We are not ‘goldbugs’ at HumanAction. There is a time to own equities. There is a time to own fixed income securities. And there is a time to own real assets. When politicians stick on their Mercantile goggles and take it upon themselves to manipulate currencies weaker in the name of boosting exports to stimulate economic growth, our paper money savings loses its purchasing power. When a government bails out a failed financial system when derivatives with a face value of some one quadrillion US dollars (that’s one thousand trillion) are still floating around the global economy, the financial system has not been cleansed. When the government papering over the problems is the world’s hegemonic state and oversees the global reserve currency, the risk is run that all paper currencies get sucked down a black hole along with it when faith is lost in the ability of government’s to tax its citizens to settle the liabilities. This is when we want to own real assets, and particularly gold for its monetary qualities.
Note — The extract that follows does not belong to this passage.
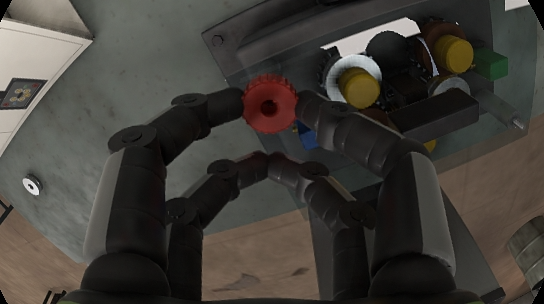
It is not only us, it seems. Today the Indian Reserve Bank bought 200 metric tonnes of gold bullion directly from the IMF. The gold price did not decline on this news, it rose a solid 3% on the day. The gold price rose strongly in almost all major currencies today, and front-month futures priced in US dollars hit an all-time high of $1,088/oz in mid-NY trade. 200 metric tonnes is over 10% of annual gold production. For the gold price to not sink on this news, shows that the tectonic plates are most certainly shifting toward the use of gold as a monetary asset. Although we’ve known this shift has been ongoing since the turn of the century, the data once again just backs up our case. It became evident that the market had become numbed toward the threats of big volume gold sales when the IMF initially announced the 400 tonne gold sale, and the gold price remained steady. Just last week the Russians let slip they might be selling 50 tonnes of gold into the market. This is an enormous amount of physical gold. Once again, gold failed to respond bearishly. Very bullish note must be taken.
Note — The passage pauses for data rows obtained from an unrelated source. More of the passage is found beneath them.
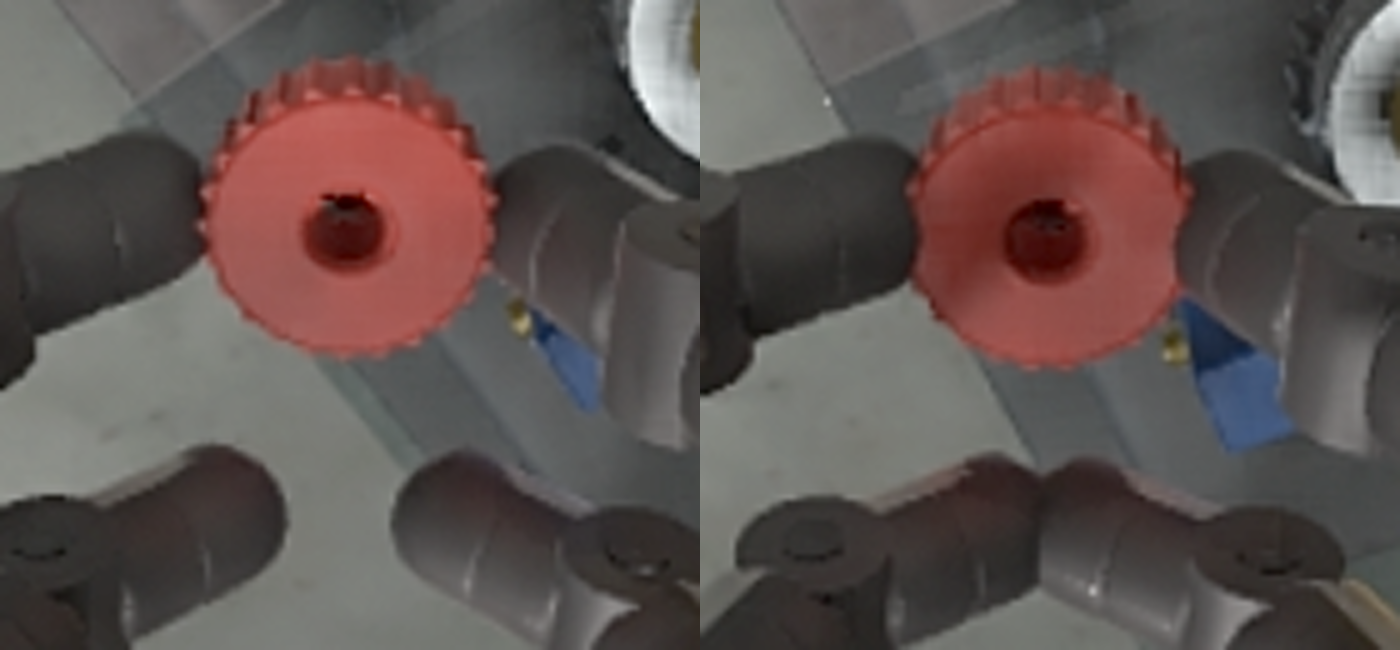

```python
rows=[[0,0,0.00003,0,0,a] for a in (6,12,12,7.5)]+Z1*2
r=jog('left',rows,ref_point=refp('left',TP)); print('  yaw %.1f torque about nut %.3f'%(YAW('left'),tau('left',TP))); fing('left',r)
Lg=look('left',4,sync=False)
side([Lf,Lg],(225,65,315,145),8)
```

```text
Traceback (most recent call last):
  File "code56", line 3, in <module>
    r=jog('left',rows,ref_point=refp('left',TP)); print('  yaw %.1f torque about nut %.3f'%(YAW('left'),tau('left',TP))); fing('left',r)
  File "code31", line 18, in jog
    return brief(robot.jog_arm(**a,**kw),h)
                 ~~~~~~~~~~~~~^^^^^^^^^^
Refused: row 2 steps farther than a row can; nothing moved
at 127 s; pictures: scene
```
We believe there is a massive shortage of physical gold in the market, and that sellers of paper gold have run into a brick wall in the form of Russia, China, and now India. These sovereigns aren’t interested in buying paper gold, they want the real thing, they operate in the spot market, and this is forcing the price higher despite your local analyst who’s still looking for a hint of consumer price rises to validate the move higher in gold. They are looking in the wrong place.
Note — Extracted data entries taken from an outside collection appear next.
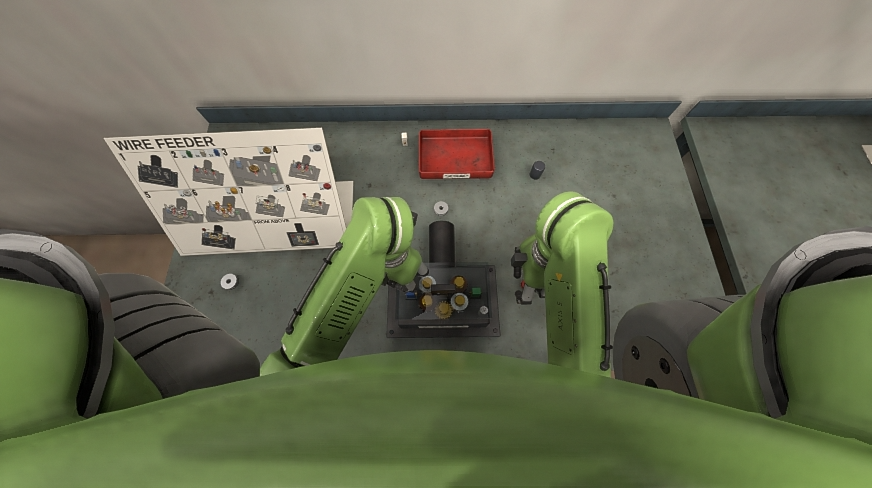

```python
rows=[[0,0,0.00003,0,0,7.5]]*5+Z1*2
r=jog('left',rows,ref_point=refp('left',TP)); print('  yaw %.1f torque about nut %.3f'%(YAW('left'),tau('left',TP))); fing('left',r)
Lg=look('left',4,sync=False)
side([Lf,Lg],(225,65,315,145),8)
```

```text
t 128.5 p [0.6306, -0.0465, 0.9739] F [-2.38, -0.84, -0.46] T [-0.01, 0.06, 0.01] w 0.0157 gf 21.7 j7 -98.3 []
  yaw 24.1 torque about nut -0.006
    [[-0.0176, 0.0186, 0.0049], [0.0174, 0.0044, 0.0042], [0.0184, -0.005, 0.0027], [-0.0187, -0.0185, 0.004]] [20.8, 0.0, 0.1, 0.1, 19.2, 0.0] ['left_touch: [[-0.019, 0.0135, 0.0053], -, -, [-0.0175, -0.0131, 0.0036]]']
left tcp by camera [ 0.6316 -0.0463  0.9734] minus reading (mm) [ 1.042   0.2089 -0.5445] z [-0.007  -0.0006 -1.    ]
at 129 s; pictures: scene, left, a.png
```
We also urge readers to reconsider their basics of looking at the gold market: it is not the price of gold that is going up, but rather the purchasing power of fiat currencies that are going down relative to gold. Make gold your central reference point to value assets. There is a reason Constantino Bresciani-Turroni priced all asset market and indices in gold in his exceptional book on the great inflation in the Weimar Republic. There is still considerable headroom for gold over the coming few years, and I agree with Jim Sinclair: gold is heading to $1,650 by Jan 2011, and is then on to Alf Field’s numbers of $6,000 – $7,000/oz. It may be happening even sooner.